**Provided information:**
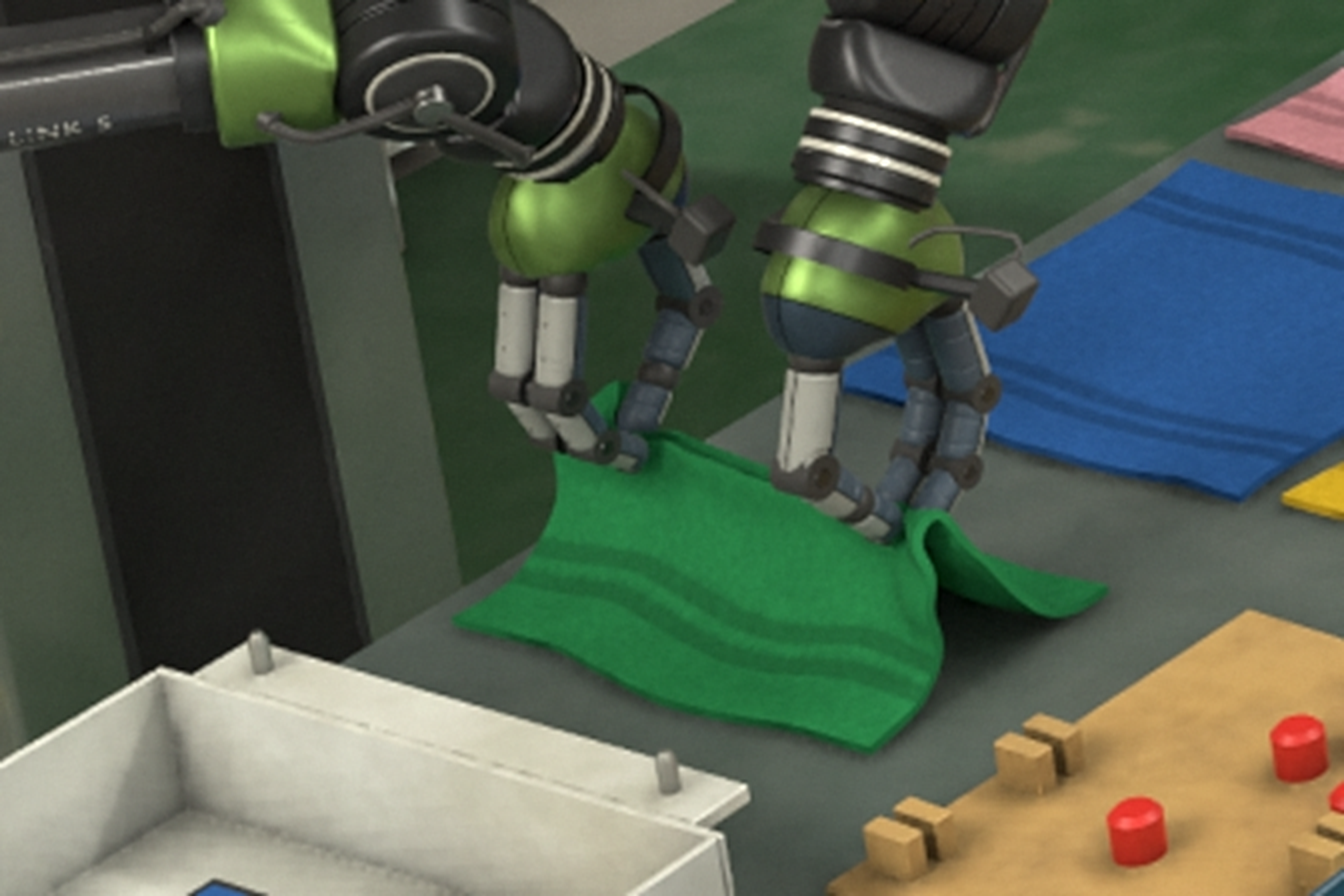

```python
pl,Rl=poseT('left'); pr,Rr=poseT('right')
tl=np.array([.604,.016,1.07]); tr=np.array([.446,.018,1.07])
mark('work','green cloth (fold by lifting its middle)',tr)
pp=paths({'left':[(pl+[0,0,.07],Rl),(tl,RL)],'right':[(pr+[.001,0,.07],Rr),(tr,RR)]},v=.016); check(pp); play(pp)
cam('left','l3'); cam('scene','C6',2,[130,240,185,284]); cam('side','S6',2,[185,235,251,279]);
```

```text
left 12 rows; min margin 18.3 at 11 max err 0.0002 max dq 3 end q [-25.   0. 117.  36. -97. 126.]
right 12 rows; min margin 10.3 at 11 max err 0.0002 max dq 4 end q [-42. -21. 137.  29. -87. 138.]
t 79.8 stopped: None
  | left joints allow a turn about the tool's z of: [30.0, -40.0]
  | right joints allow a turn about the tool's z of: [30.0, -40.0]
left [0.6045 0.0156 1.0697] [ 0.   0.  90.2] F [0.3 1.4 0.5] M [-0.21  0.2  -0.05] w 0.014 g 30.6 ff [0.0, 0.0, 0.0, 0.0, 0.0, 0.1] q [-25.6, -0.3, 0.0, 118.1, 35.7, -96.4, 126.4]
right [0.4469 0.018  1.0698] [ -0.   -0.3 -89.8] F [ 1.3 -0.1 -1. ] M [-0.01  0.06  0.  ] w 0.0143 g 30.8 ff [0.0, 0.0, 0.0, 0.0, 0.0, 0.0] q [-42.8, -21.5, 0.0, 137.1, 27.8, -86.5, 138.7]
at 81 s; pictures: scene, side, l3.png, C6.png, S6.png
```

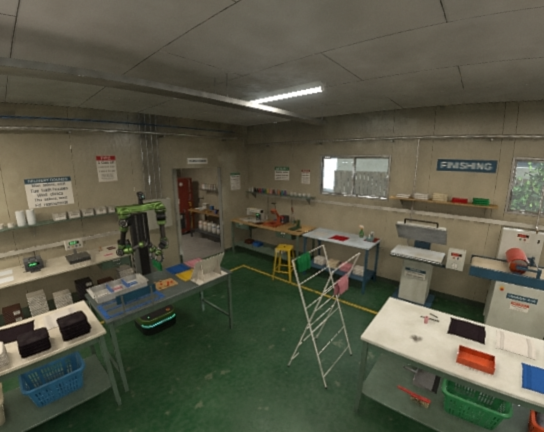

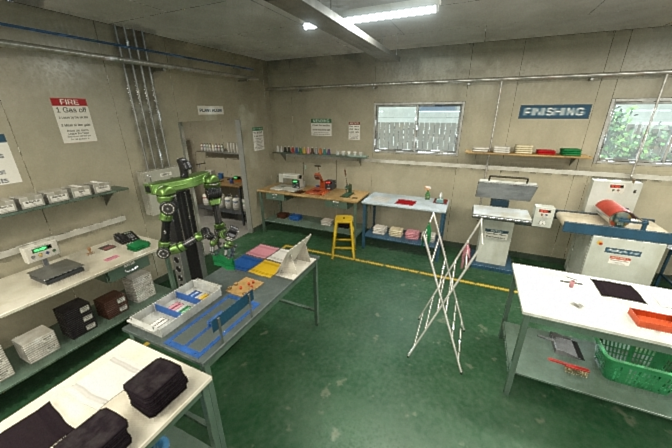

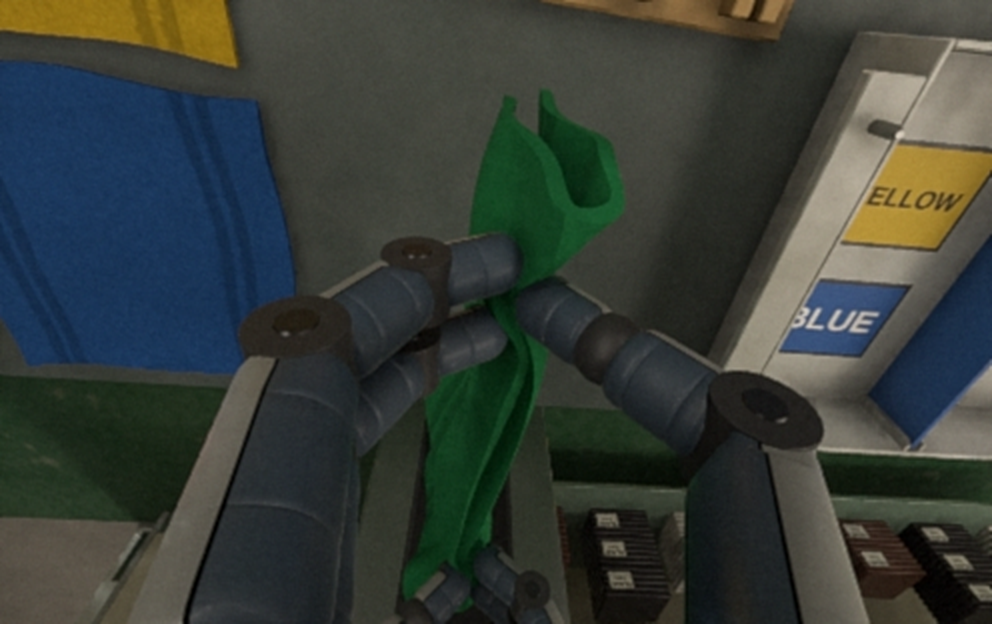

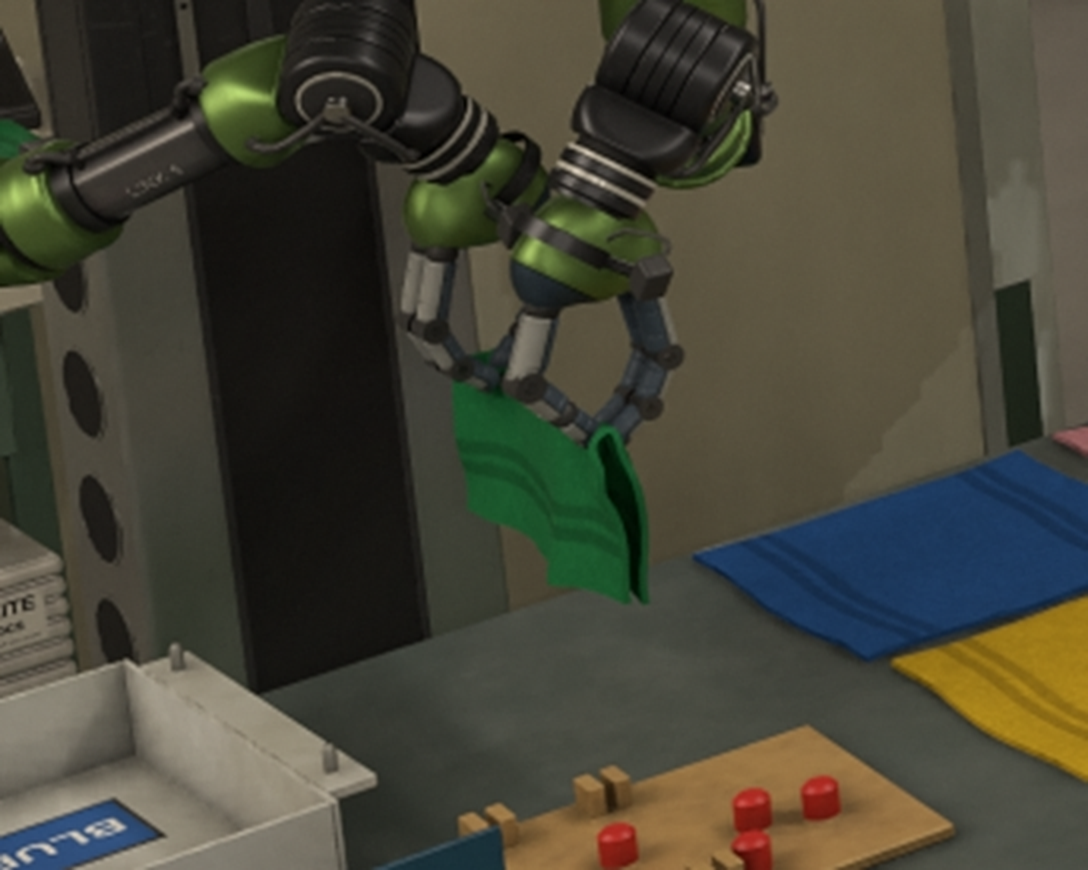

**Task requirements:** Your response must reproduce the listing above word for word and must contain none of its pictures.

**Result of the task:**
```python
pl,Rl=poseT('left'); pr,Rr=poseT('right')
tl=np.array([.604,.016,1.07]); tr=np.array([.446,.018,1.07])
mark('work','green cloth (fold by lifting its middle)',tr)
pp=paths({'left':[(pl+[0,0,.07],Rl),(tl,RL)],'right':[(pr+[.001,0,.07],Rr),(tr,RR)]},v=.016); check(pp); play(pp)
cam('left','l3'); cam('scene','C6',2,[130,240,185,284]); cam('side','S6',2,[185,235,251,279]);
```

```text
left 12 rows; min margin 18.3 at 11 max err 0.0002 max dq 3 end q [-25.   0. 117.  36. -97. 126.]
right 12 rows; min margin 10.3 at 11 max err 0.0002 max dq 4 end q [-42. -21. 137.  29. -87. 138.]
t 79.8 stopped: None
  | left joints allow a turn about the tool's z of: [30.0, -40.0]
  | right joints allow a turn about the tool's z of: [30.0, -40.0]
left [0.6045 0.0156 1.0697] [ 0.   0.  90.2] F [0.3 1.4 0.5] M [-0.21  0.2  -0.05] w 0.014 g 30.6 ff [0.0, 0.0, 0.0, 0.0, 0.0, 0.1] q [-25.6, -0.3, 0.0, 118.1, 35.7, -96.4, 126.4]
right [0.4469 0.018  1.0698] [ -0.   -0.3 -89.8] F [ 1.3 -0.1 -1. ] M [-0.01  0.06  0.  ] w 0.0143 g 30.8 ff [0.0, 0.0, 0.0, 0.0, 0.0, 0.0] q [-42.8, -21.5, 0.0, 137.1, 27.8, -86.5, 138.7]
at 81 s; pictures: scene, side, l3.png, C6.png, S6.png
```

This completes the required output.